Kentucky flood: death toll rises to 28, with many more people missing

After weeks of record-breaking heat worldwide, heavy rainfalls in Kentucky have killed at least 28 people in the past few days. Despite the high rate of casualties, the figures could increase significantly, as many residents are still missing.

Last week, weather forecasters predicted heavy downpours beginning on Friday in the Commonwealth that would result in massive floodings.

“Kentucky, please be weather-aware. Heavy rain is expected across the commonwealth through Friday, with possible flooding in the eastern part of the state. Please stay alert and take all precautions to keep yourself and others safe,” Governor Andy Beshear said on Twitter last week.
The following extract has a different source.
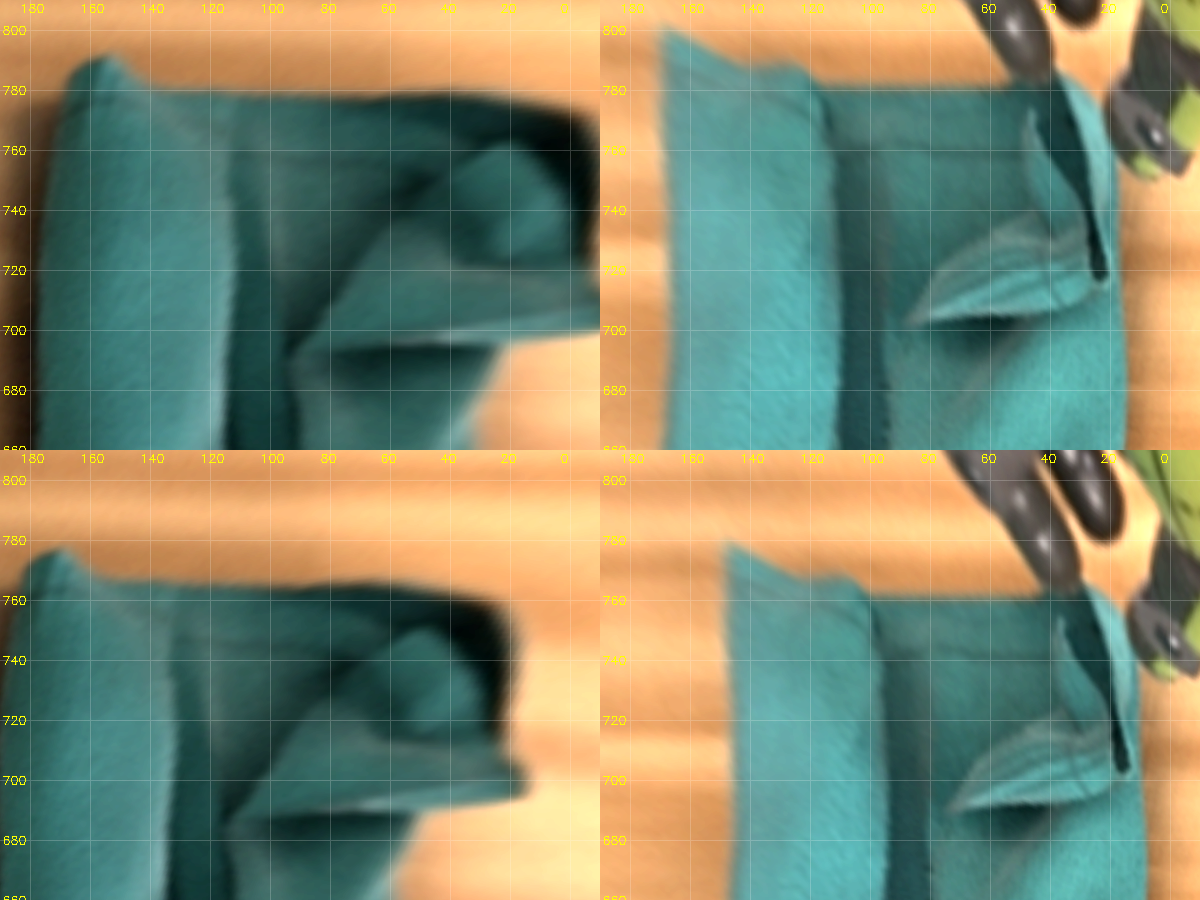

Despite the predictions, the massive rainfall caused enough damage as if it was never predicted. The rains started on Wednesday night. In 48 hours, Kentucky received between eight to ten inches of rainwater.

The governor confirmed on Sunday that the death toll had risen to 26. He described the flooding as “the most devastating deadly floods” in the history of the state.

“This is one of the most devastating deadly floods that we have seen in our history. It wiped out areas where people didn’t have that much, to begin with,” Andy Beshear said.

“Our death toll right now is at 26. But I know of several additional bodies and we know it’s going to grow with the level of water,” Mr. Beshear continued. “We’re going to be finding bodies for weeks, many of them swept hundreds of yards, maybe a quarter-mile plus from where they were last.”

Soon after confirming that the numbers of casualties were 26, he added that two more victims have been found, making it 28. He said: “Our confirmed count of Kentuckians we’ve lost has now reached 28, and we expect that there will be more and that that number will grow.”

Many residents were stranded for hours before they got any help from officials. The victims couldn’t do anything but watch the flood carry their relatives and properties away.

Caudill, a firefighter in the region said he was hurt because there was practically nothing he could do to alleviate the suffering of people.

He said: “That’s what made it so tough for me. Here I am, sitting there, watching my house become immersed in water and you got people begging for help. And I couldn’t help.” Reports said the 911 lines were busy, and at a point, officials declined calls.

Among the victims were four children of the same parents. According to reports, the family hung on to a tree for hours before the flood washed all four kids away.

Brittany Trejo, a cousin to the four minors, confirmed on Friday that they all died during the flood after their parents tried to hold them for a few hours.

“They got on the roof and the entire underneath washed out with them and the children. They managed to get to a tree and … held the children a few hours before a big tide came and wash them all away at the same time. The mother and father were stranded in the tree for 8 hours before anyone got there to help,” said Trejo.

Like this family, hundreds of families have lost family members to the flood. After the governor visited the region via plane, he said it was “more devastating to see firsthand.”

“I’m in Eastern Kentucky today, and the situation is even more devastating to see firsthand. Please, help our families — this is going to be a long road to recovery,” the governor said.


Although it is too early to ascertain the cost of damage done by the flood, officials have said the waters could have caused damages worth hundreds of millions of dollars. Since last week, thousands of homes in the region do not have electricity, and many residents are without water. Expectedly, getting enough food is another major challenge in Kentucky.

Hundreds, if not thousands of people no longer have a home. According to the Governor, hotels and motes are filled with homeless people.

“We recognize that the hotels and motels here are full, the shelters are full, that people are sleeping in their cars and trucks and we don’t need that,” the Governor said.

To alleviate the suffering of the survivors, the government established the Team Eastern Kentucky Flood Relief Fund. Voluntary donors can visit the website to make their donations.

Referring to the new platform for donation, Governor Beshear said it was an opportunity for everyone.

“Today, we’re giving everyone that opportunity to help through the Team Eastern Kentucky Flood Relief Fund. Every dollar will make a difference,” the governor said.

The President of the United States has offered to provide aid to the victims of the flooding. He said: I’m taking more action to help the families being displaced and lives lost due to the flooding in Kentucky.”

“Today, I added Individual Assistance to the Major Disaster declaration I approved to expedite support to flooding survivors,” he said.

The governor said the funding was necessary for the relief of the people in his state.




Despite the number of damages caused by the flood, there are predictions that more rains will fall in the area. The national weather service has predicted further downpours when many residents are still missing.

“The threat of flash flooding will be gradually increasing as showers and thunderstorms with very heavy rainfall rates develop and expand in coverage today,” the commission said.

The Chief of the Emergency Management Director, Jeremy Slinker said the commission was worried about the weather forecast.

“The forecast is concerning, and we’re watching it very closely. We also are sending out warnings and making sure everyone knows,” Jeremy Sinker said.

“We’re preparing for it and making sure all the residents there are prepared for it because we just don’t want to lose anyone else or have any more tragedy,” he added.

With further rains expected in Kentucky, the hope for a better environment is very slim. Some citizens have already returned to their homes and have begun clearing the debris of the floods. However, a lot depends on the rains that fall within the next few hours.